Getting the university system Board of Governors to sign off on the report, which says New College has “fully implemented” seven of the eight initiatives, would authorize the release of $1,099,013 to the school. But that would account for only a portion of nearly $4.2 million in state performance-based funding that could have been available to New College.

Performance-based funding is earned by schools achieving scores based on various factors, including graduation rates, degrees awarded in areas of “strategic emphasis” designated by university system officials and percentages of graduates with bachelor’s degrees who are employed.

“New College of Florida’s score for 2023 was 65 points. If NCF had scored 70 points or higher, they would have been eligible for $4,198,026,” a document in the Board of Governors agenda said.

Based on the school’s score, New College was eligible to receive only about half of the $4.2 million.

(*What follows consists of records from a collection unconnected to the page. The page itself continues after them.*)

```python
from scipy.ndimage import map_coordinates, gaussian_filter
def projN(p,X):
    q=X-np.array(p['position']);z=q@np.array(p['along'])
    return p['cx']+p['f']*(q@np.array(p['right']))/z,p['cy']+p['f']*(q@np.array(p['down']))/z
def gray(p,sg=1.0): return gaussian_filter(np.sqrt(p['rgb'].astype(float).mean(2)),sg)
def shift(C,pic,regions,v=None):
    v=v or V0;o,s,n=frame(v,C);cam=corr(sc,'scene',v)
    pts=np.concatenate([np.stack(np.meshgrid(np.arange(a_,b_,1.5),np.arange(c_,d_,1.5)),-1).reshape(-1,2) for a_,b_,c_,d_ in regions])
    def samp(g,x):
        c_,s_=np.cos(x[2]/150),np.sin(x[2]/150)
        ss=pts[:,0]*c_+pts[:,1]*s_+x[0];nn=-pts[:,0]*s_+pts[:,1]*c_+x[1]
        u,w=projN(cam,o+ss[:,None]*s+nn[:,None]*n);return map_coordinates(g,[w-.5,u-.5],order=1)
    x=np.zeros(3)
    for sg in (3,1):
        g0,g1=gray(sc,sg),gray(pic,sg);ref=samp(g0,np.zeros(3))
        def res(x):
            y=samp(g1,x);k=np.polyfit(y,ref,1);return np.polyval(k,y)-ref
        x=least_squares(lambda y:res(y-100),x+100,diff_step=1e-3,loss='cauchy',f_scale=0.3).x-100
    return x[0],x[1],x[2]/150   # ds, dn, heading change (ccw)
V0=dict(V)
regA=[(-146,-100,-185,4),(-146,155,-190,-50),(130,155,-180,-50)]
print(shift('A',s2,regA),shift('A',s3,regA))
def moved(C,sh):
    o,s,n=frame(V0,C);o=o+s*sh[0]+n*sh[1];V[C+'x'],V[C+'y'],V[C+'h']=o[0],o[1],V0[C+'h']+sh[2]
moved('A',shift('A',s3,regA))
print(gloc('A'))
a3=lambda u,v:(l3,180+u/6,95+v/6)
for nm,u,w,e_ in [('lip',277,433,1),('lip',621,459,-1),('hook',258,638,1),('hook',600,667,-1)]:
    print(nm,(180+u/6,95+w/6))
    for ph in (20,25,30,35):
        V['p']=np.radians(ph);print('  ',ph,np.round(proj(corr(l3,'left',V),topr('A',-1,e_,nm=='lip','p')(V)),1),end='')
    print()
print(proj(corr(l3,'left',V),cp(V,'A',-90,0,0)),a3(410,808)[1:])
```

It was given just shy of $1.1 million in September for initially presenting its student success plan.

Receiving the second similar amount is contingent on the Board of Governors deeming that the report “demonstrates satisfactory progress” on the goals New College has set out.

The report details New College providing $438,940 in “internship scholarships” to 223 students entering the school at the beginning of the academic year.

“Students receiving these scholarships are required to complete an internship prior to graduation. These scholarships remove barriers to participation in work-based learning experiences and advance us toward our goal for 100% of students to complete an academic internship prior to graduation,” a description of the initiative said.

The report also touted the creation of master’s degrees in marine mammal science and educational leadership. The school also says it has “fully implemented” a goal of providing “24/7 on-demand, no-cost access to professional tutors” through an online service called Knack.

“This complements the in-person one-on-one and group tutoring sessions our students can schedule through our Academic Services one-stop shop,” the university reported.

One goal that New College set but doesn’t expect to complete until May is hiring six academic coaches.

“Results of this initiative will be apparent next year, as incoming students will be assigned academic coaches (on top of faculty advisors and career coaches),” the New College report said.

Separate from the performance-based funding, New College is in line to receive tens of millions of dollars appropriated by lawmakers in the budget for the upcoming 2024-2025 fiscal year.

The Legislature earmarked $2 million that is intended, in part, to help New College hire academic coaches. The proposed budget still needs approval from DeSantis, and it includes some strings for New College to receive the money.

As an example, a $15 million pot of money for New College includes the funds for academic coaches and a proposed $10 million for temporary student housing. Receipt of the $15 million is contingent on the school submitting a detailed business plan to the Board of Governors that “describes the institution’s long-term student enrollment goals and how it will use the funding provided by the state to achieve these goals.”

The Legislature also earmarked $10 million for “operational enhancements” at the school, with Corcoran and the school’s Board of Trustees given discretion on the way the money would be spent. But $5 million of that money would have to go toward providing scholarships to students.